Jesus doesn’t just say that he is a shepherd. He says that he is the good shepherd. The word good there is the Greek word kalos meaning innately good; the essence of goodness; the very character of goodness. 1 John 1:5 captures the thought when it says that, “God is light; and in Him is no darkness at all.” God is love and He is perfect goodness. Out of this heart, he is our shepherd. This understanding should spark something in us, His sheep; it should enable us to entrust ourselves to Him, we should be able to lay down our own self-defense mechanisms; it should create in us a deep rest.

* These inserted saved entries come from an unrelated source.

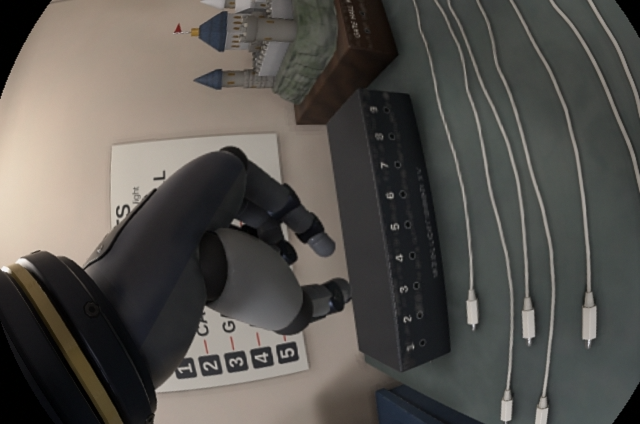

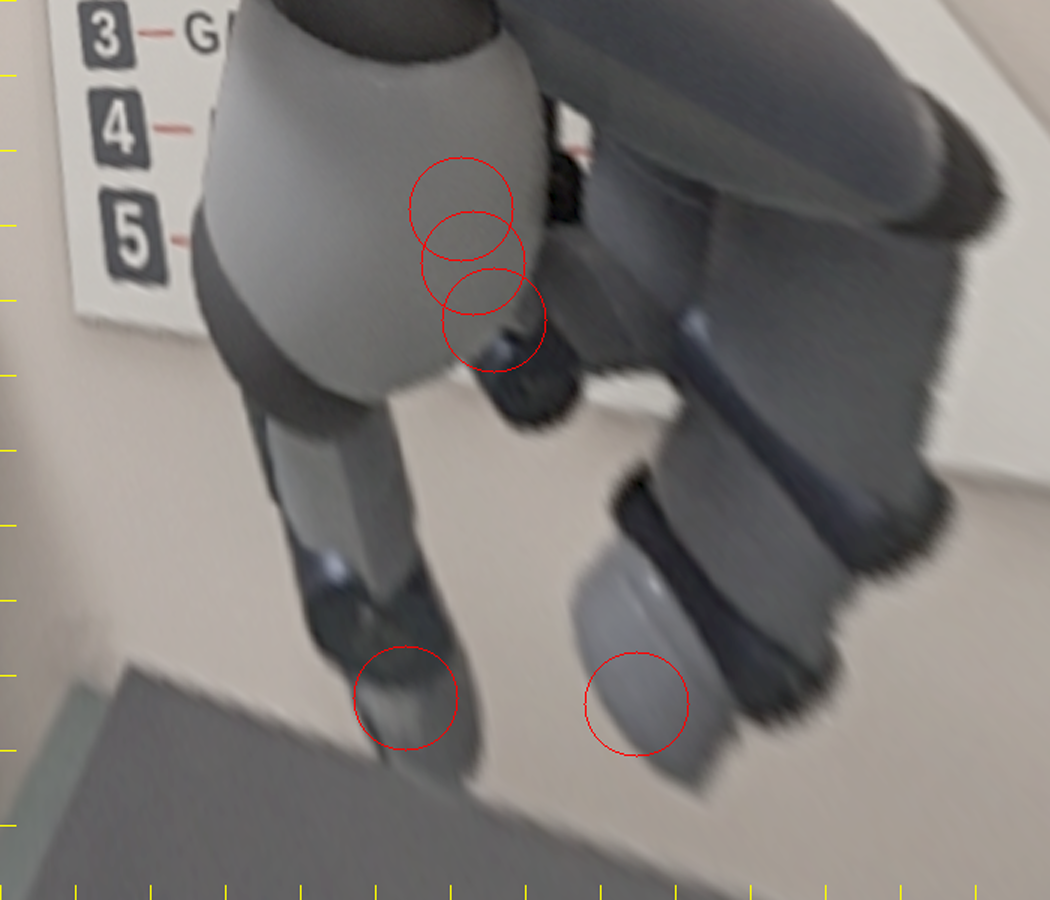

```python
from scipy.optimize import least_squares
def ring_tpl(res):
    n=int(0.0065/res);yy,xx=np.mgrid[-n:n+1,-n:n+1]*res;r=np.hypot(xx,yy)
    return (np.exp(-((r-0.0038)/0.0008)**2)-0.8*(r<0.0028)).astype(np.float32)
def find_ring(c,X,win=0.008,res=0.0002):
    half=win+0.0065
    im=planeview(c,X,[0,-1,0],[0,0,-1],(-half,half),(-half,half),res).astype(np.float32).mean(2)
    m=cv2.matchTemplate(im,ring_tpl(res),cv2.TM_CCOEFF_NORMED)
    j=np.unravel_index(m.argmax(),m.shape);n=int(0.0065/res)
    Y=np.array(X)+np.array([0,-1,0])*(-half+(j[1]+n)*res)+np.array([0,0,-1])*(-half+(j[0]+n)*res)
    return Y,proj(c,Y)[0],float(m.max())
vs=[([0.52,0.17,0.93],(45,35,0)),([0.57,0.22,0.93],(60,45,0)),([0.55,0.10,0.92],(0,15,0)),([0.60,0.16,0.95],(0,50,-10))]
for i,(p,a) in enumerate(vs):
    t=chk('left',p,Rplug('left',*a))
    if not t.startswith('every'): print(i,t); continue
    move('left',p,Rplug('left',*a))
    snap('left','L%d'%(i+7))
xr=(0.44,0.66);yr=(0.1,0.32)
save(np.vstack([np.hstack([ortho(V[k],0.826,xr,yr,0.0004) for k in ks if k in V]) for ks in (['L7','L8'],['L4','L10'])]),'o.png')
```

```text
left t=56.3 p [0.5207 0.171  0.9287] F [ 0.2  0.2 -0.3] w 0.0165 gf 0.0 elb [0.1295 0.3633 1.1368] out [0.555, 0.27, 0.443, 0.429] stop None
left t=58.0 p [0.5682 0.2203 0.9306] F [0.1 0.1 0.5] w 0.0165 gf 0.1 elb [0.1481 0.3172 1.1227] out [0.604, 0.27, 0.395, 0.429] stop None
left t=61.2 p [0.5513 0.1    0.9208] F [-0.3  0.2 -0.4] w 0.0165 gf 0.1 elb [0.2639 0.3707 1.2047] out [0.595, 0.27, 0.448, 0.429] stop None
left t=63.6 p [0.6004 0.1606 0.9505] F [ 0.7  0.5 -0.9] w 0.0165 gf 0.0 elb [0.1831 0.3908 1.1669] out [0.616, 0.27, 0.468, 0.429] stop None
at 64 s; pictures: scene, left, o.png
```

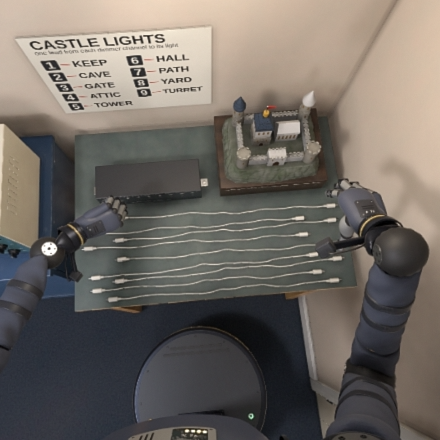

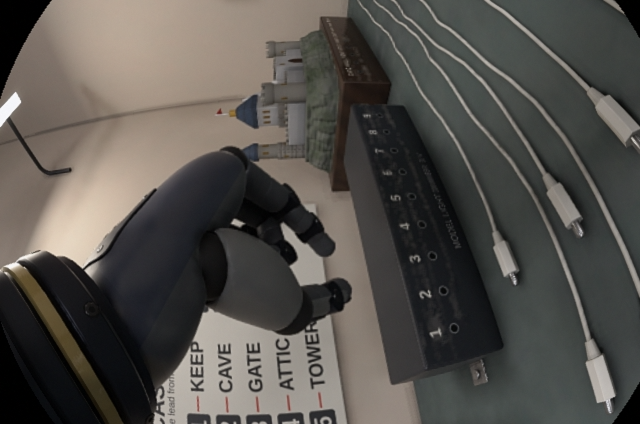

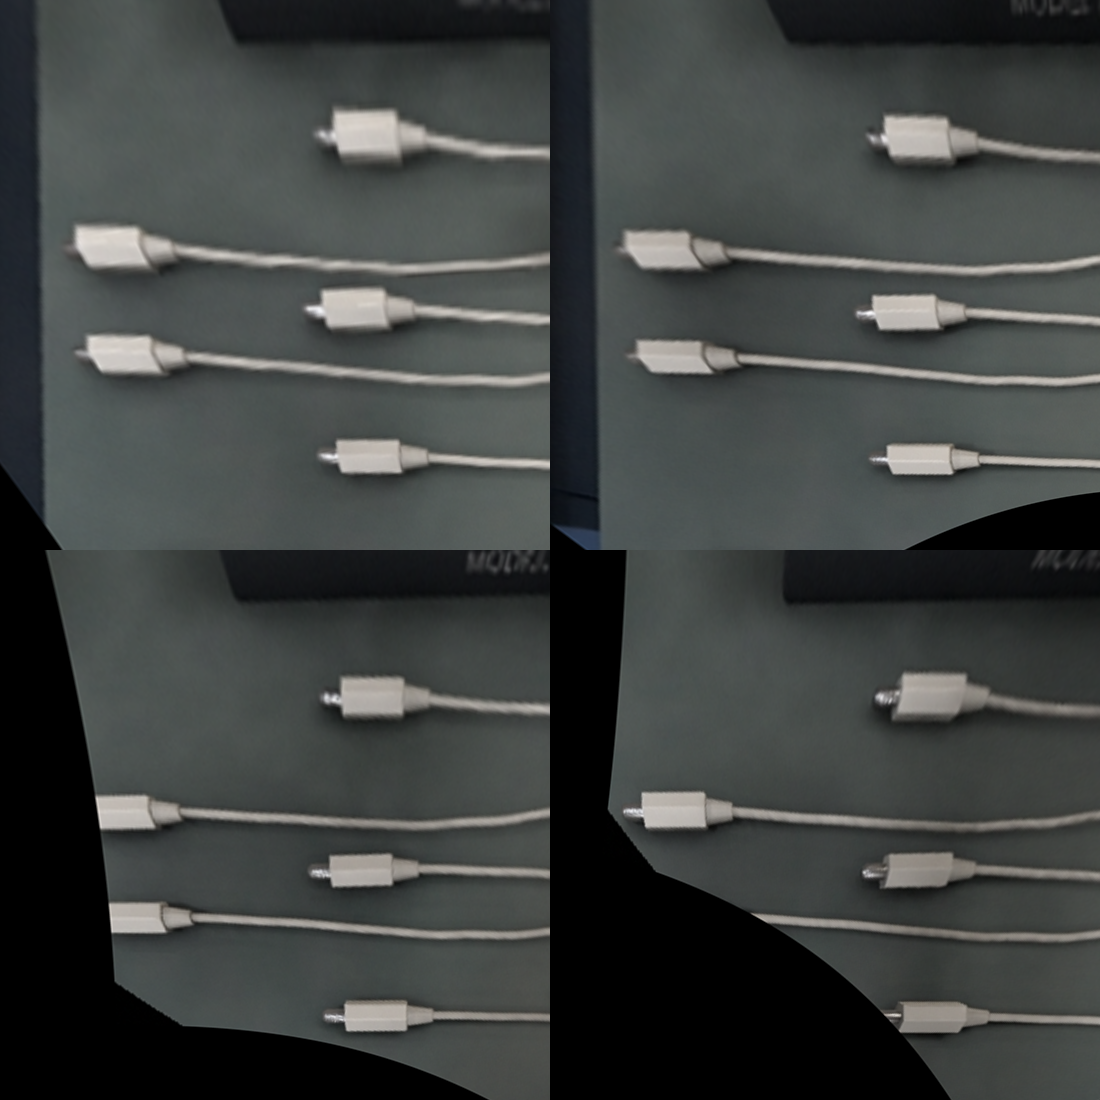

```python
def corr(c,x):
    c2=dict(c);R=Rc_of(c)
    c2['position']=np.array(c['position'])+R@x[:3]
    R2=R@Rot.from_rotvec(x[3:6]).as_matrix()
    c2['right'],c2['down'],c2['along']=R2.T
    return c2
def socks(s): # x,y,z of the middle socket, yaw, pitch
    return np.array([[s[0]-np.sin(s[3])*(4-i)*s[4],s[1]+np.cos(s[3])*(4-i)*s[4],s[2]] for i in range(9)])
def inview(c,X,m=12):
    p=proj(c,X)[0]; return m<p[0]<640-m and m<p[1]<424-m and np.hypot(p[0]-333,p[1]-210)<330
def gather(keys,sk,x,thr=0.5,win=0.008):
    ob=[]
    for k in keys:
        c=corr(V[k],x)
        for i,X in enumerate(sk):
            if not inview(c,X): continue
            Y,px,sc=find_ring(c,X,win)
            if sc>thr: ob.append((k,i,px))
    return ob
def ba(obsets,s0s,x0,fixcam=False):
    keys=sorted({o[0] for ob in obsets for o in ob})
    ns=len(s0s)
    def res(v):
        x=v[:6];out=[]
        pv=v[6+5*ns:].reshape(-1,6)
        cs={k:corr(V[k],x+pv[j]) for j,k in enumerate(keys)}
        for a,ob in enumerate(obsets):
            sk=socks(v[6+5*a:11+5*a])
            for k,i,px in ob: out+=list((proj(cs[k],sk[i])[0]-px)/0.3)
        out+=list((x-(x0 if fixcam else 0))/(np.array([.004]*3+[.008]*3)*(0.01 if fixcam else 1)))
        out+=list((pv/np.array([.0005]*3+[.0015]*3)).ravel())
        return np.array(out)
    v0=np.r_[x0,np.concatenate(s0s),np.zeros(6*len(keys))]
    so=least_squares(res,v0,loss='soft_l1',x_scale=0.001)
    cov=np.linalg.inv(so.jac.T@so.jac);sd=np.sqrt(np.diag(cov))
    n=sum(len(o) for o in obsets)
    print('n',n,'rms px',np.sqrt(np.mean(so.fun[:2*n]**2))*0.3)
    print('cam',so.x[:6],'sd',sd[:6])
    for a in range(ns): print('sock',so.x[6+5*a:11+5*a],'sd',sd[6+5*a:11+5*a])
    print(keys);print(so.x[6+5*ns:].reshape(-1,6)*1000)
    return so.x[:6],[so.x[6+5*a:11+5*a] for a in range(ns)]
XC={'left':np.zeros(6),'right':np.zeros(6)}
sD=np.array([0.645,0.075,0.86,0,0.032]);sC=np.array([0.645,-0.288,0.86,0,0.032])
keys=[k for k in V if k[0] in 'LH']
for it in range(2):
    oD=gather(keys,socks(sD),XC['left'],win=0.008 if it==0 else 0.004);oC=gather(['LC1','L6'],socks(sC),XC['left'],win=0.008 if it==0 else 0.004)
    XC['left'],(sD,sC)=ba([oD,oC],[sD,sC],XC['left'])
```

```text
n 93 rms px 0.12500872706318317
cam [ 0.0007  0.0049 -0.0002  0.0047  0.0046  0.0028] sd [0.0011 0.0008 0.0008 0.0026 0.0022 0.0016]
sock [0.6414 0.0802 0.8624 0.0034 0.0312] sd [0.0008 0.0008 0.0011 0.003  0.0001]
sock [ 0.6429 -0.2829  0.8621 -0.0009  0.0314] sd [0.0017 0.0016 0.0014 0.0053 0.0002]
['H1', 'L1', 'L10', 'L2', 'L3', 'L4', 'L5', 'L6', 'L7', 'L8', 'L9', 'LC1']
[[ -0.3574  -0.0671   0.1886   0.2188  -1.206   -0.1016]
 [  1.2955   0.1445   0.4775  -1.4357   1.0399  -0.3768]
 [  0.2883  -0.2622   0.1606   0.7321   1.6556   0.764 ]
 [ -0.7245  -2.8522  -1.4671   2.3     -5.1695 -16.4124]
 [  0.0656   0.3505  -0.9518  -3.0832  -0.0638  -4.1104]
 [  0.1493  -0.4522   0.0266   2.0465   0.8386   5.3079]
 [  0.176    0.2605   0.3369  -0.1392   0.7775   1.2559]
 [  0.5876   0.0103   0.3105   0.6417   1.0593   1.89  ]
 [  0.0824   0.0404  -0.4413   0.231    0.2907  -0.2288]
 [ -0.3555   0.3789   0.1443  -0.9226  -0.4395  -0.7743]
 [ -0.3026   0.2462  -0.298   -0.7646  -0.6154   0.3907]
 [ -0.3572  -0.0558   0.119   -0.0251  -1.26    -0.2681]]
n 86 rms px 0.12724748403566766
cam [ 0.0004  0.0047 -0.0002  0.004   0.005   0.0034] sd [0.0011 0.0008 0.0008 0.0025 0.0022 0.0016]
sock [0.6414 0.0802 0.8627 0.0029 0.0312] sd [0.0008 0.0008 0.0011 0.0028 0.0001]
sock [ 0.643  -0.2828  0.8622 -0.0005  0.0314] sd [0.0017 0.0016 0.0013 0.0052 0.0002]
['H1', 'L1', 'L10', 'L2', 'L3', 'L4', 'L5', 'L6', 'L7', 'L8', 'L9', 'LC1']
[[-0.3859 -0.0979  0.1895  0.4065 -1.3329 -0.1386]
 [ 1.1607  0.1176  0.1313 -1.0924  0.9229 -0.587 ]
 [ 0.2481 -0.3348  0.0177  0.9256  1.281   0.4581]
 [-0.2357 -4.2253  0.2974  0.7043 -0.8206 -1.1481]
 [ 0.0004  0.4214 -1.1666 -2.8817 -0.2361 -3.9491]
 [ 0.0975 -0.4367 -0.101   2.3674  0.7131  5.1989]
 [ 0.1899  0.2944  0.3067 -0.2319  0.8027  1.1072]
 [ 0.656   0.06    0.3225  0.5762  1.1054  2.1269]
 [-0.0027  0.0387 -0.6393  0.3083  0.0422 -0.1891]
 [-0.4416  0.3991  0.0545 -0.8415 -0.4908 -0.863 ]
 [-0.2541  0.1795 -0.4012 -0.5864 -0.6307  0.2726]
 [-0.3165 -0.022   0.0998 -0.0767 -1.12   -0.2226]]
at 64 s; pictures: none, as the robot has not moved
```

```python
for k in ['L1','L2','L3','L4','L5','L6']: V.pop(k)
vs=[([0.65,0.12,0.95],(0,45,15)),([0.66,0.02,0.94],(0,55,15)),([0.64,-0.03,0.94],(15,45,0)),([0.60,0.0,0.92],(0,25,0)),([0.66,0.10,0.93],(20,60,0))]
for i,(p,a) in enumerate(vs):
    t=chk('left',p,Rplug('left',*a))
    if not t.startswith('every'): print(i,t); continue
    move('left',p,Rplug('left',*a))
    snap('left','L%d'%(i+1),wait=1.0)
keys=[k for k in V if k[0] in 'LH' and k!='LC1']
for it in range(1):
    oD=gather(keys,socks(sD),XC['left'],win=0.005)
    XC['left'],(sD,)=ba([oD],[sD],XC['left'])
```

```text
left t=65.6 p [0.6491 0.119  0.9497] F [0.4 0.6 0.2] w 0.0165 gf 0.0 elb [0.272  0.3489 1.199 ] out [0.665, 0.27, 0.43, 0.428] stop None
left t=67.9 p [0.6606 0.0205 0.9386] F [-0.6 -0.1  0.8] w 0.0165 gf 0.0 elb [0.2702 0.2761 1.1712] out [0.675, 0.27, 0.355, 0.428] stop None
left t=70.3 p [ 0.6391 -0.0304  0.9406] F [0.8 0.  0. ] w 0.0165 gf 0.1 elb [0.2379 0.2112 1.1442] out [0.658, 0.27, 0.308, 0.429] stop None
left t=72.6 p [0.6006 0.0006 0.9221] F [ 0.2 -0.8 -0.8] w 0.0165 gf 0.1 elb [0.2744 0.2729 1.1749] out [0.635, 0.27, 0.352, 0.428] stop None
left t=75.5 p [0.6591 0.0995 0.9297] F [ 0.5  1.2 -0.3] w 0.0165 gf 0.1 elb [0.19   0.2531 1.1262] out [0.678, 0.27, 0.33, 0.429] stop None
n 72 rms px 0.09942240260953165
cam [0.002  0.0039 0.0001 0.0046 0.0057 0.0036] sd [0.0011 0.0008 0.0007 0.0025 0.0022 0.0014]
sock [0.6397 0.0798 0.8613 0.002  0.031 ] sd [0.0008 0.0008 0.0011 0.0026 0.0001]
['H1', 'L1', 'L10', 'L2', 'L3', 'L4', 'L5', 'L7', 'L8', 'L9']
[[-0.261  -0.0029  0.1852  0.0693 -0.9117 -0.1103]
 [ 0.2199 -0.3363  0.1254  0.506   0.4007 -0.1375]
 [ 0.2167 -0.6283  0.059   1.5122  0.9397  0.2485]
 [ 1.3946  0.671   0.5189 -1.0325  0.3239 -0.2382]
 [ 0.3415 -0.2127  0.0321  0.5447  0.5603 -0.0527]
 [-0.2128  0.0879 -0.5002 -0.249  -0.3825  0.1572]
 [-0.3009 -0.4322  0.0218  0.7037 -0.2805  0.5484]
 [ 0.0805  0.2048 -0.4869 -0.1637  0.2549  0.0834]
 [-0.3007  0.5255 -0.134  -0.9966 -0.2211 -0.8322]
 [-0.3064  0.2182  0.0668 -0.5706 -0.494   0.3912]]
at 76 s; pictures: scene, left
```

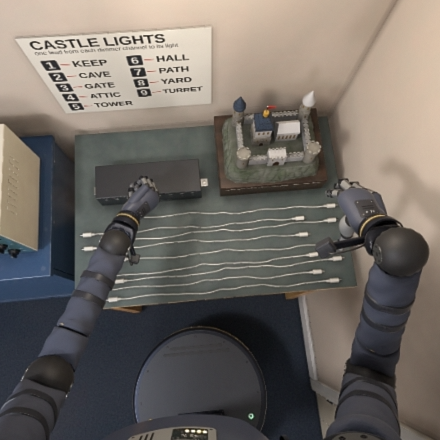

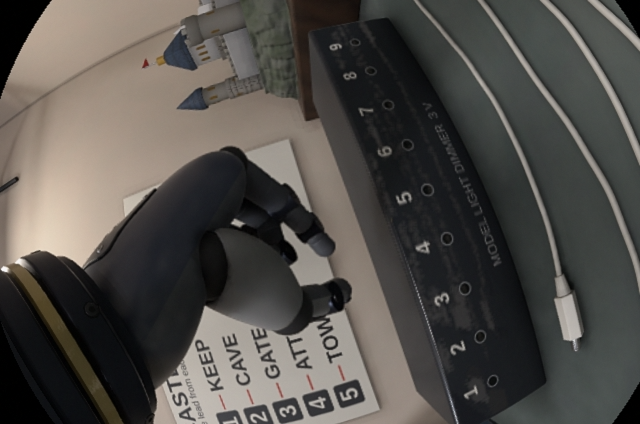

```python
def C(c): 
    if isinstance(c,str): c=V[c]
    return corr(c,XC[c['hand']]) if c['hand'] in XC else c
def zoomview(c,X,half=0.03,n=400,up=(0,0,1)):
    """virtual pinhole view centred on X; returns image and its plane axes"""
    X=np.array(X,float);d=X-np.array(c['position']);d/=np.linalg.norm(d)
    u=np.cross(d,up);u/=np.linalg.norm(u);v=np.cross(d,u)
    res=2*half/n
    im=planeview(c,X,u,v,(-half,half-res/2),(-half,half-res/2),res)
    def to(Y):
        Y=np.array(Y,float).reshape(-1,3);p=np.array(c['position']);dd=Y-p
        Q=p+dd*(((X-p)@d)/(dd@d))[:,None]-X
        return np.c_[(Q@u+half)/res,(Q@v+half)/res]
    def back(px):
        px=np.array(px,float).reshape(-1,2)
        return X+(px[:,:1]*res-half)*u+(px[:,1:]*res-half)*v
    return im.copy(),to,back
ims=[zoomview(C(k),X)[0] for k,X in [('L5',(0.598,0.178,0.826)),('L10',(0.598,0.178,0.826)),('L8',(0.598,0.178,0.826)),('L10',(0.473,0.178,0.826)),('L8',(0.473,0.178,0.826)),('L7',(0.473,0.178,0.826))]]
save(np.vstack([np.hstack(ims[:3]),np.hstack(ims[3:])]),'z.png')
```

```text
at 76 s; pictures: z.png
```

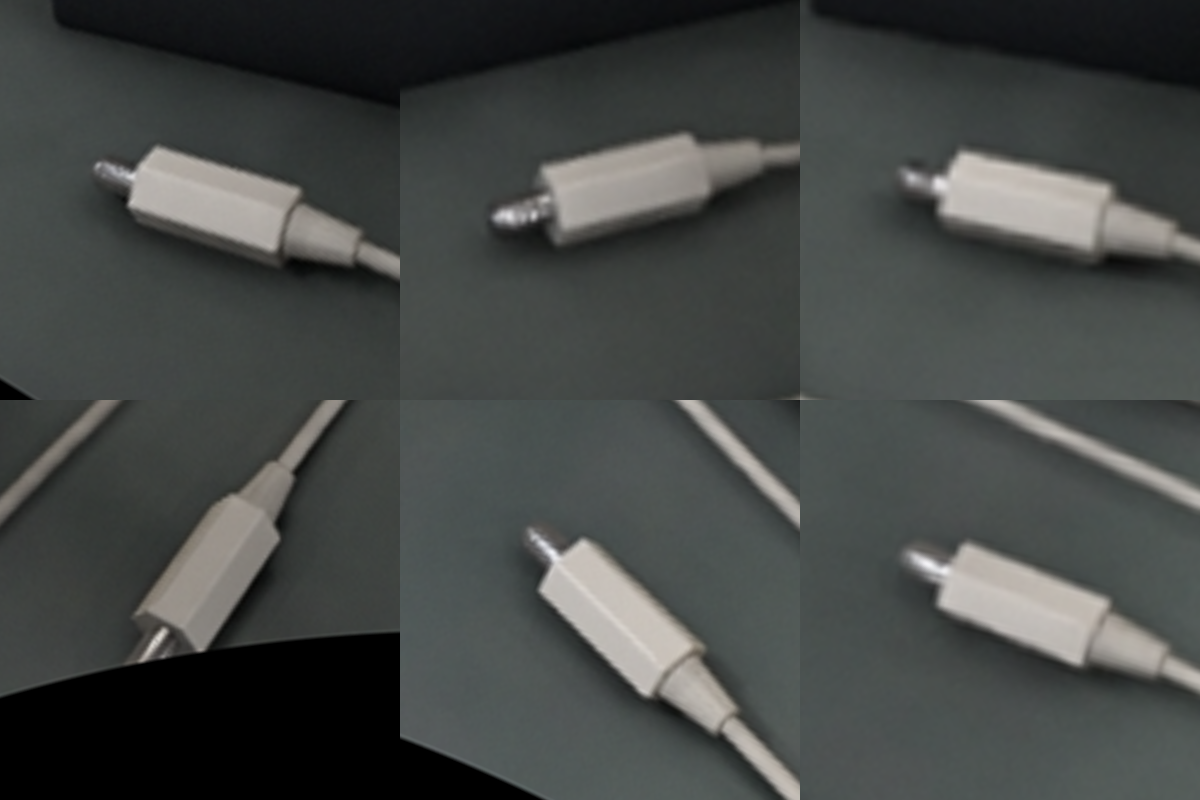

I have heard many times well meaning preachers expound on the principle of why sheep need a shepherd and most often I hear them say that sheep are stupid. That has always grieved my spirit. Not that I had greater understanding, but there was just something internally that troubled me. If I need to be shepherded by human shepherds because I am stupid, what that says to me is that there is someone who believes they have special knowledge to rule and reign over me because I am beneath their intellectual or spiritual level. That same mindset then will typically belittle those they reign over so as to keep their position of authority. It’s called pride and we all are guilty of it.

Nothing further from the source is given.